English

• 1. INTRODUCTION

  In the history of heterocyclic chemistry^[1-6], benzimidazole and its derivative are widely used in many fields due to its unique properties^[7], such as drug synthesis^[8], coordination chemistry^[9-10], bioinorganic chemistry fields, etc. Benzimidazole derivatives could be designed and synthesized as special ligands, and used as monodentate/bidentate ligand due to their unique structures to construct structural diversity metal organic frameworks(MOFs)^[11-15]. Recently, bisbenzimidazole compounds have been perused and attracted widespread attention^[16]. A large number of bisbenzimidazole ligands have been synthesized including rigid^[17] and semi-rigid^[18] structures which break through single coordination mothed of benzimidazole. Therefore, the structures of the synthesized compounds are even more diverse and interesting, and their properties are more preferable^[19].

  In this work, two novel compounds were synthesized via volatilization method with bis(1H-benzo[d]imidazol-2-yl)methane (Bim), and their structures were determined by single-crystal X-ray diffraction. According to the structure rigidity of compounds, their fluorescence properties were directly confirmed by photoluminescence spectroscopy measurements.

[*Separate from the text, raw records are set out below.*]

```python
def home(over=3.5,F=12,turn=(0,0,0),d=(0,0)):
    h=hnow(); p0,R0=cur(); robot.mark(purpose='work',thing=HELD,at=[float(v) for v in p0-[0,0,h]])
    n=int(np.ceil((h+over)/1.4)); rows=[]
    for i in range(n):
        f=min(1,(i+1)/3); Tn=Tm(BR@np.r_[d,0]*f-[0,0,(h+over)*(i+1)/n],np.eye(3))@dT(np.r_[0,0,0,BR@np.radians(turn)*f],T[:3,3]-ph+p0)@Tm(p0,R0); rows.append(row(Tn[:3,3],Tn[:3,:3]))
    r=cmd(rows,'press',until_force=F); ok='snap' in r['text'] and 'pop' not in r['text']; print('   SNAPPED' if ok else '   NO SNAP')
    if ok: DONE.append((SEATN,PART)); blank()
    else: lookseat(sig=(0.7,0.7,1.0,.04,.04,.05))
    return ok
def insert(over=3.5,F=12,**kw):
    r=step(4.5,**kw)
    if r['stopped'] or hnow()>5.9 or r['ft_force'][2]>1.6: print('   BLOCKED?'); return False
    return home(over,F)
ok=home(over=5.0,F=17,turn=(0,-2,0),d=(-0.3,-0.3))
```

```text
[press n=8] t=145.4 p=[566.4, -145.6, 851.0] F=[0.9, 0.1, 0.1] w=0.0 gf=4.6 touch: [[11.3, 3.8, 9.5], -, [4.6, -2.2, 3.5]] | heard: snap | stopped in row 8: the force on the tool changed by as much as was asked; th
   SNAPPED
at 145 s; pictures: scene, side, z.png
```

Furthermore, their chemical structure thermal stability and dielectric properties were investigated, indicating their potential as multifunctional materials under a wide temperature range.

  2. EXPERIMENTAL

  2.1 Materials and instruments

  All reagents from commercial sources were used without purification. Thermo-gravimetric analysis (TGA) was showed in the environment of nitrogen at a heating rate of 10 K·min^–1 in the range of 20~800 ℃. IR test was recorded by infrared spectrometer (KBr tablet) with wave number 400~4000 cm^–1. Powder X-ray diffraction test conditions: tube voltage 40 kV, tube current 10 mA, CuKα radiation, wavelength 1.5406 Å, test angle range 5~50°, step 0.02° and scanning speed 6 °/min. The sample was ground into powder in an agate mortar and pressed into a tablet press, and a 7mm × 2mm × 0.4mm (length, width, and height) sample was cut and tested using a conductive silver paste fixed on a six-claw electrode. The test frequency range was 500 Hz~1 MHz. Fluorescence properties of compounds were also studied at room temperature.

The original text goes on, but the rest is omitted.